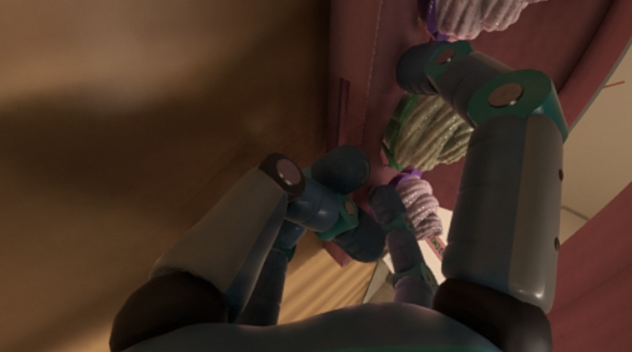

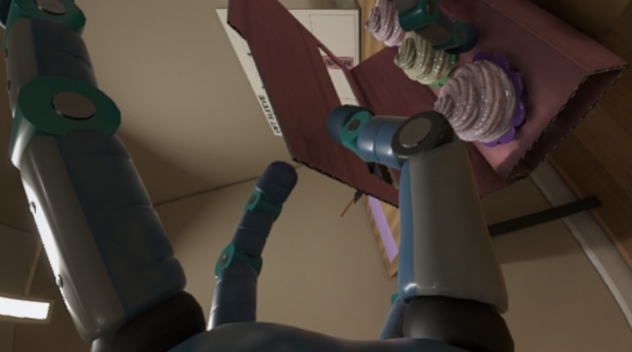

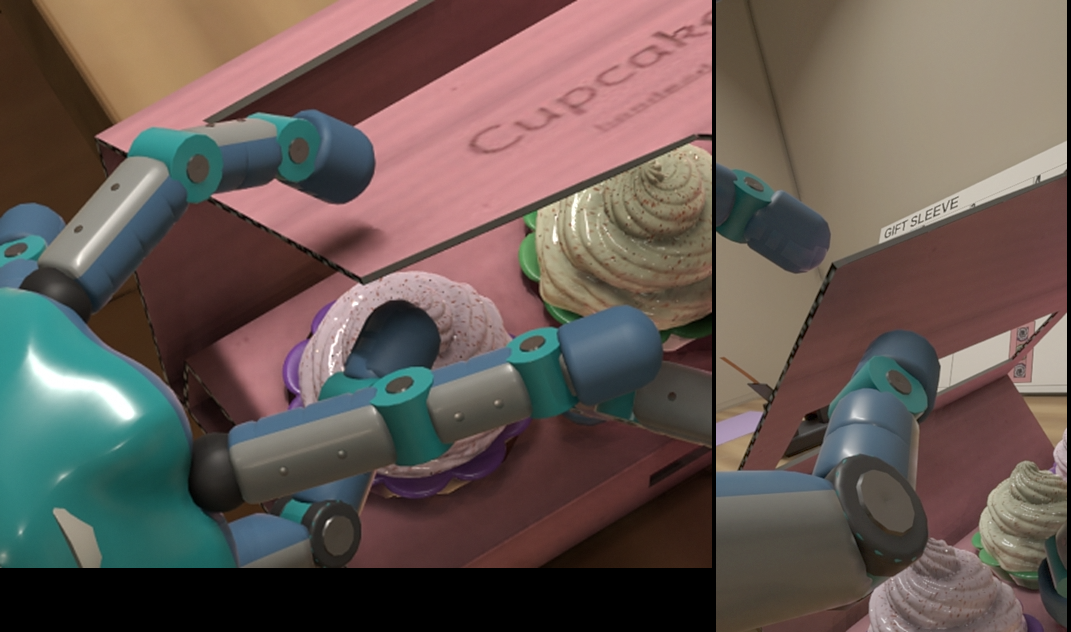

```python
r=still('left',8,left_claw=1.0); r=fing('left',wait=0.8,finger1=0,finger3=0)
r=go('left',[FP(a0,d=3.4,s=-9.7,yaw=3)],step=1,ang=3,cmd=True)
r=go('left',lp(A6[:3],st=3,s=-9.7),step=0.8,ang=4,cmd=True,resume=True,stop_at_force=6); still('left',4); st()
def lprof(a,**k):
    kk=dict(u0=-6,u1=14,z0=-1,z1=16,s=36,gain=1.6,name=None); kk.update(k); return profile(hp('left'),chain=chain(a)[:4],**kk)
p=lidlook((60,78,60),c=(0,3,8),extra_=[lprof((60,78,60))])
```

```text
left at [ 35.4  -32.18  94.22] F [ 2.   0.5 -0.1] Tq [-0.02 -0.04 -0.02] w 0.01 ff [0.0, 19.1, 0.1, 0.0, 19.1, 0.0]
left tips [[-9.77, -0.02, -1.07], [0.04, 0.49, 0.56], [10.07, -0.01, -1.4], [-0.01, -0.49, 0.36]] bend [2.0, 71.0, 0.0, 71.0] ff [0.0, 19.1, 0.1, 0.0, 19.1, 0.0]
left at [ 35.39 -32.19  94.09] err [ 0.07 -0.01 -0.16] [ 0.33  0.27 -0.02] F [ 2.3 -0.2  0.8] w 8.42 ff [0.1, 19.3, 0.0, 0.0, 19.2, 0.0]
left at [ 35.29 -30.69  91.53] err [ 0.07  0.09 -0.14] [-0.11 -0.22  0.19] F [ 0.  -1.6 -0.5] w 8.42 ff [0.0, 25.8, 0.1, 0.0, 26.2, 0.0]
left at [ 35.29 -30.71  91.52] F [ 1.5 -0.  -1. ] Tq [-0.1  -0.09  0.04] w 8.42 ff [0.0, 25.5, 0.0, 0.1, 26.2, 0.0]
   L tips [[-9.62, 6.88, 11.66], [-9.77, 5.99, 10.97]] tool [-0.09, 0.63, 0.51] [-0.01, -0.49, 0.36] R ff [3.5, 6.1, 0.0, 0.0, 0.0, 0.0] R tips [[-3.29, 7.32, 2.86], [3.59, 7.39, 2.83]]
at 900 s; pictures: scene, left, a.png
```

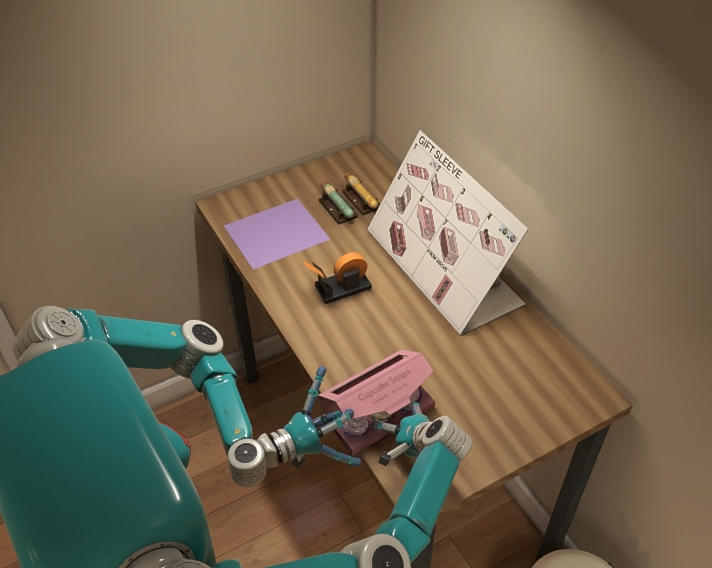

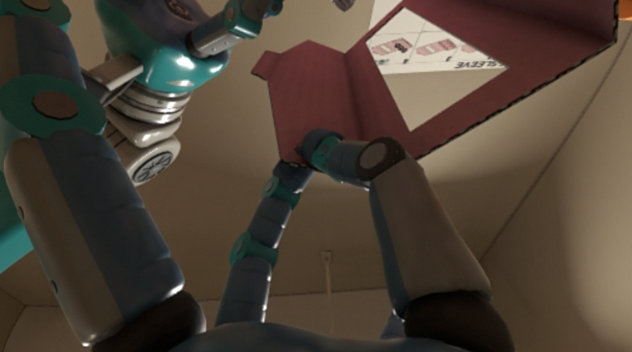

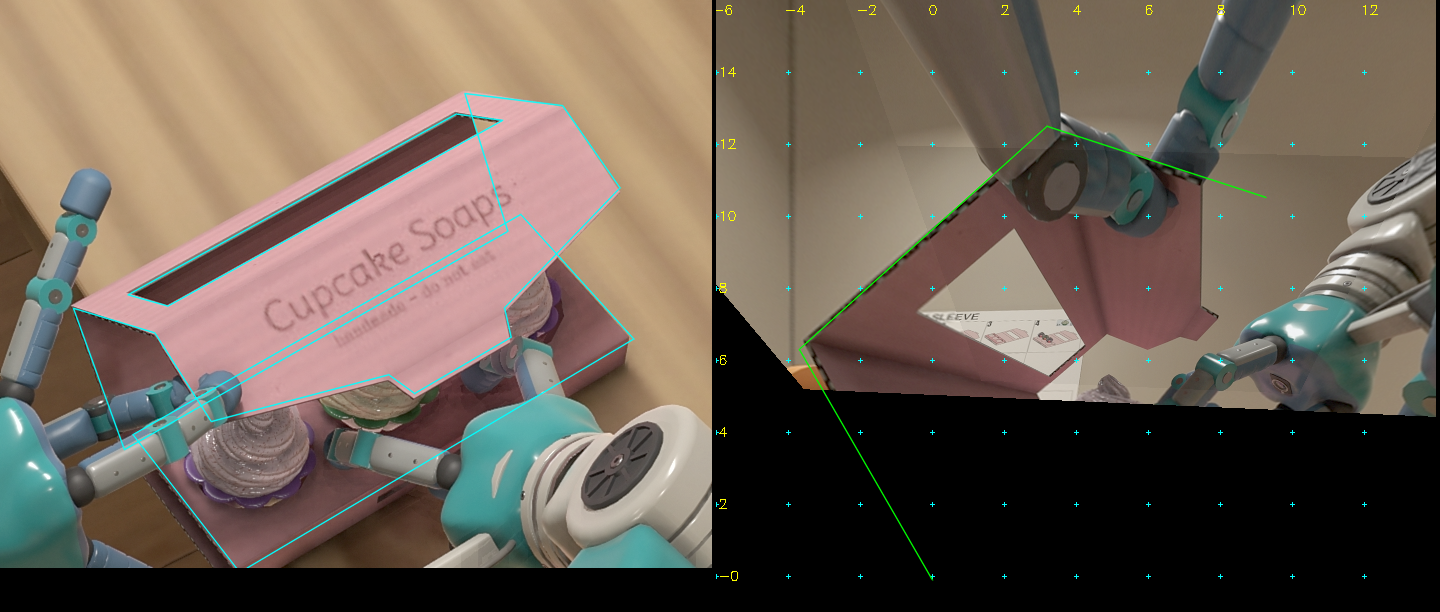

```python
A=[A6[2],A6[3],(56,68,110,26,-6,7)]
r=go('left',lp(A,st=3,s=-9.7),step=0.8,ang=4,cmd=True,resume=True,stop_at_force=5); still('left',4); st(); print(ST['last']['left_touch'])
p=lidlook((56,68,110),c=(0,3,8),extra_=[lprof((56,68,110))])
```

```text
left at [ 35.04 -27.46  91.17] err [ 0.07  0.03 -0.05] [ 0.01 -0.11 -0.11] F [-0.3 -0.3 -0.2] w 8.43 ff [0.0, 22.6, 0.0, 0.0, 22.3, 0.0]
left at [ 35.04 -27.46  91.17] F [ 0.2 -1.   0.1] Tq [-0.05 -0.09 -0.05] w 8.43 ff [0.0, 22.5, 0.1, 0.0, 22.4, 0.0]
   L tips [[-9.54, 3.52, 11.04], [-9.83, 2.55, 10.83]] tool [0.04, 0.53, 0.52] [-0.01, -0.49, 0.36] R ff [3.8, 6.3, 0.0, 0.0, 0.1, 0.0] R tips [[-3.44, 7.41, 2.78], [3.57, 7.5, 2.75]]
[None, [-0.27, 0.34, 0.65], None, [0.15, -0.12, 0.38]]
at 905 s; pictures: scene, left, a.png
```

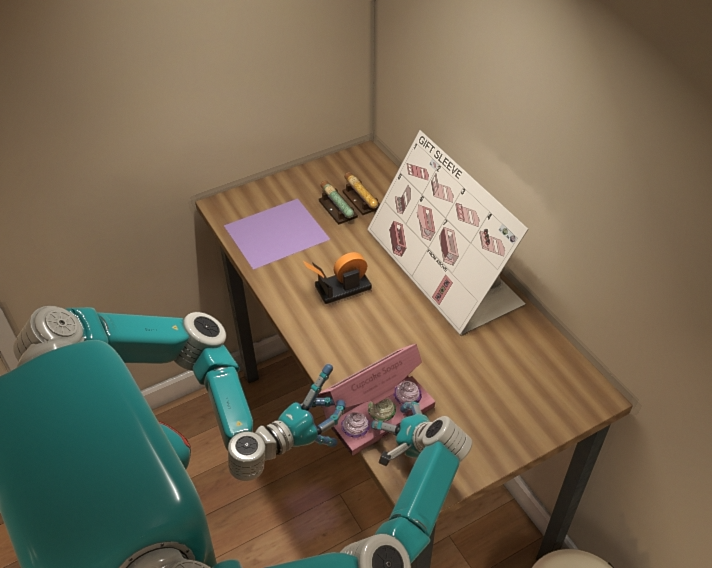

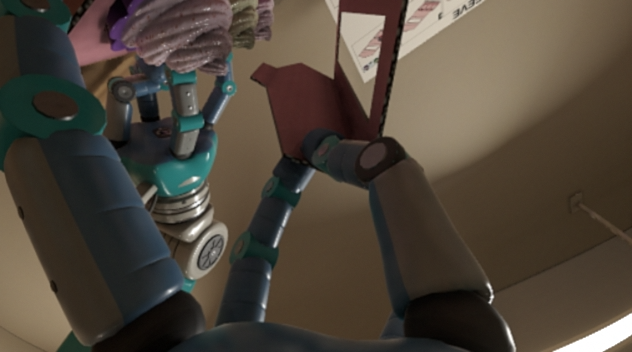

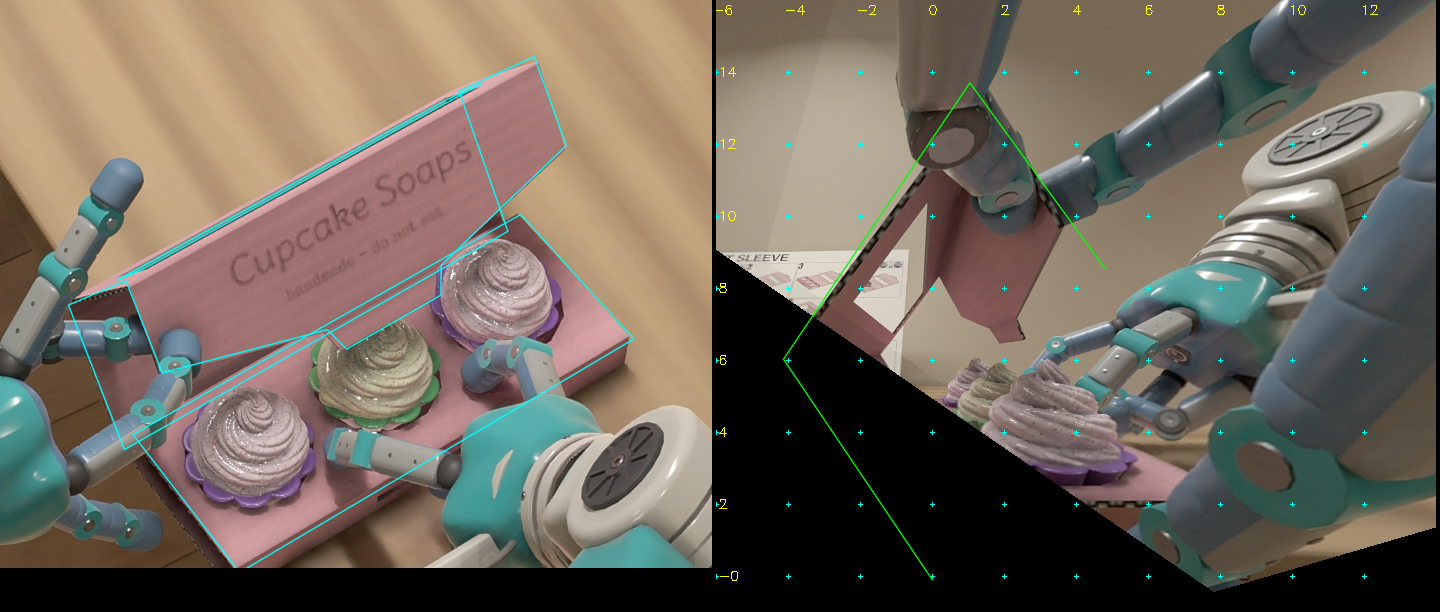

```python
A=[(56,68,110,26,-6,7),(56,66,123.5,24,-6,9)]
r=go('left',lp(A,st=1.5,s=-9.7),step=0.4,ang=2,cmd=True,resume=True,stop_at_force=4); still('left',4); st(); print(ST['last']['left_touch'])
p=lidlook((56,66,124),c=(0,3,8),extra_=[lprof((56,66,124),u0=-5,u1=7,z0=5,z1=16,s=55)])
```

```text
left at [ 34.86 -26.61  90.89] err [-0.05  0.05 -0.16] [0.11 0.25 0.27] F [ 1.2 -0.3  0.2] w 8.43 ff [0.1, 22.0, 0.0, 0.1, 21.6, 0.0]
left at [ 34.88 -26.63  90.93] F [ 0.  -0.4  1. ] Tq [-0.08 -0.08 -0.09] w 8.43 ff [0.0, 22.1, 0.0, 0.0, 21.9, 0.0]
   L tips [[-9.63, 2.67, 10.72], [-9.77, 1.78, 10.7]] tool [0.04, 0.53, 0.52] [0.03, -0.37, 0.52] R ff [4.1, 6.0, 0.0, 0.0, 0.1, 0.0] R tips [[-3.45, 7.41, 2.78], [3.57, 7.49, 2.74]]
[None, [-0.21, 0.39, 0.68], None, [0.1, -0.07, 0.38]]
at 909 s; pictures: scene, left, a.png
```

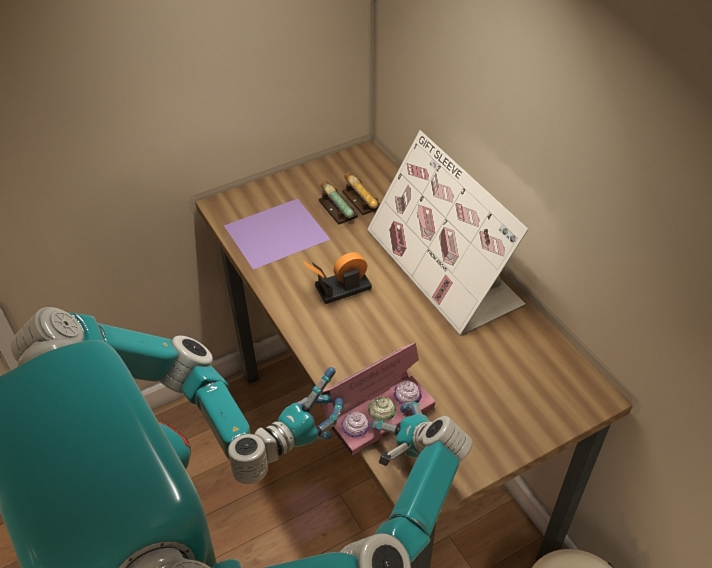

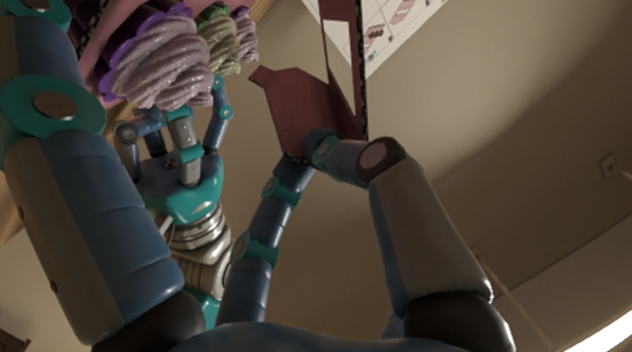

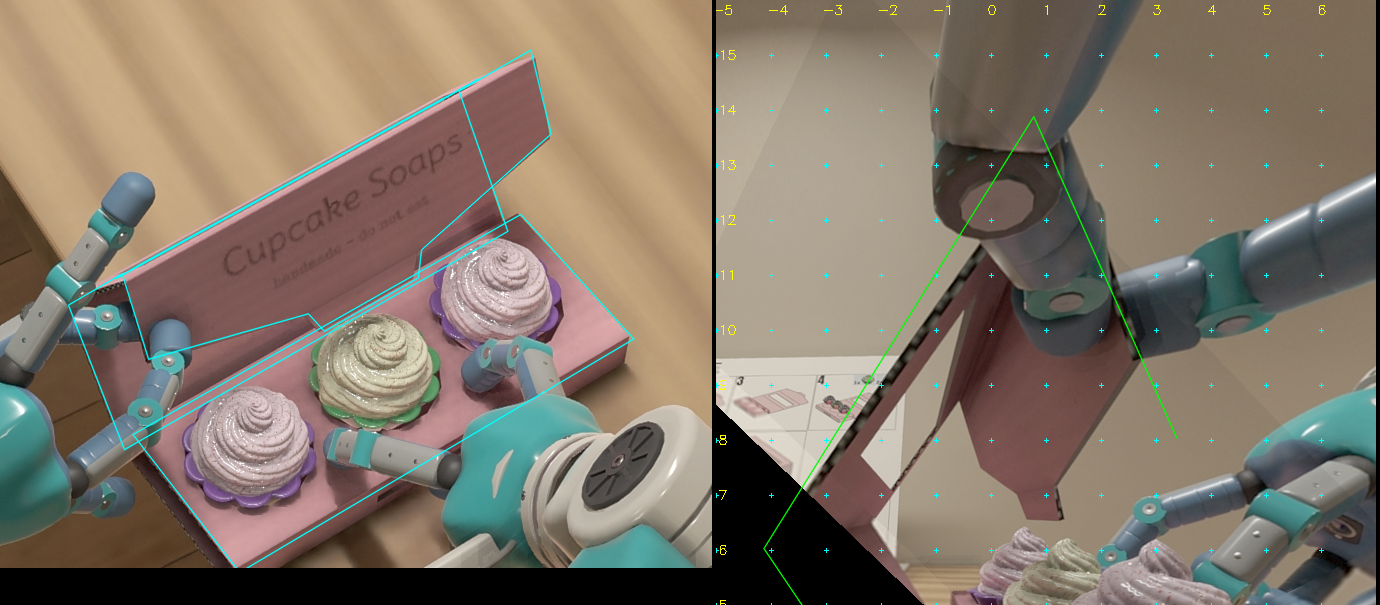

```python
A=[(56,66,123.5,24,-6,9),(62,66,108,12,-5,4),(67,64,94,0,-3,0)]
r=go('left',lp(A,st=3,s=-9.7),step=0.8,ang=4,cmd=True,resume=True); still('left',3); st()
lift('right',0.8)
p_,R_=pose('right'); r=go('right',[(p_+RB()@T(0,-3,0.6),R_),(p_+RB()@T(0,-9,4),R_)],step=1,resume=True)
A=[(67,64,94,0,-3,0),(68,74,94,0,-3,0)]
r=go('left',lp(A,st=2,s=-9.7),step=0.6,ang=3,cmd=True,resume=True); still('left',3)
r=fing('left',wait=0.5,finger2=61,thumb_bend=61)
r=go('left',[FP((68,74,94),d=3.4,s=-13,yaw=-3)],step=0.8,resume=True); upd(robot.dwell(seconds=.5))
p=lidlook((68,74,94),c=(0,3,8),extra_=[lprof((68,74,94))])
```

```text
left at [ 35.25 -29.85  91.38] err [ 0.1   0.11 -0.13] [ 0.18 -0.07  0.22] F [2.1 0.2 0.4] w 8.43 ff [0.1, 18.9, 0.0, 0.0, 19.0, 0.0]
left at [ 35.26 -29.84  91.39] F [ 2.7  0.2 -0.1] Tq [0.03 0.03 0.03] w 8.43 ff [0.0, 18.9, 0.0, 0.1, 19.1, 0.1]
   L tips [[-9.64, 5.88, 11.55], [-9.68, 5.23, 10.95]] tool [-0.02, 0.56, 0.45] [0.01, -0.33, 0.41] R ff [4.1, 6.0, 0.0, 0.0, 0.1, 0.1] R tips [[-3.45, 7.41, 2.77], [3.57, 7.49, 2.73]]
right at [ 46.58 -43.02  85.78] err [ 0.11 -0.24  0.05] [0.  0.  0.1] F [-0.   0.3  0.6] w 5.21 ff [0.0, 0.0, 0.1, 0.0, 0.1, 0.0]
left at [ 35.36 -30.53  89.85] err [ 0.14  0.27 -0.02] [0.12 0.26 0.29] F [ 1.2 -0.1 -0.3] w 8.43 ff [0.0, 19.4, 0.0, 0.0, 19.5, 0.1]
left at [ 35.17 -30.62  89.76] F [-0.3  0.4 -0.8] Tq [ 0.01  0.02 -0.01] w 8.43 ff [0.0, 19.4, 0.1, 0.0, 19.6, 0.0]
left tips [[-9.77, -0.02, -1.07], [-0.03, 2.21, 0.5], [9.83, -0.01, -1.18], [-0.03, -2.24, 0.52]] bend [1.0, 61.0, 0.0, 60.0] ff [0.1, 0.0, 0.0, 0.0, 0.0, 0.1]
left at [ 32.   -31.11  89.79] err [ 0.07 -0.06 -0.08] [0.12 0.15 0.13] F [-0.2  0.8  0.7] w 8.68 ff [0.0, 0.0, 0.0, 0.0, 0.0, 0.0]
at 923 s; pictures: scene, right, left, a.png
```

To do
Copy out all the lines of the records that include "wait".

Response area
r=still('left',8,left_claw=1.0); r=fing('left',wait=0.8,finger1=0,finger3=0)
r=fing('left',wait=0.5,finger2=61,thumb_bend=61)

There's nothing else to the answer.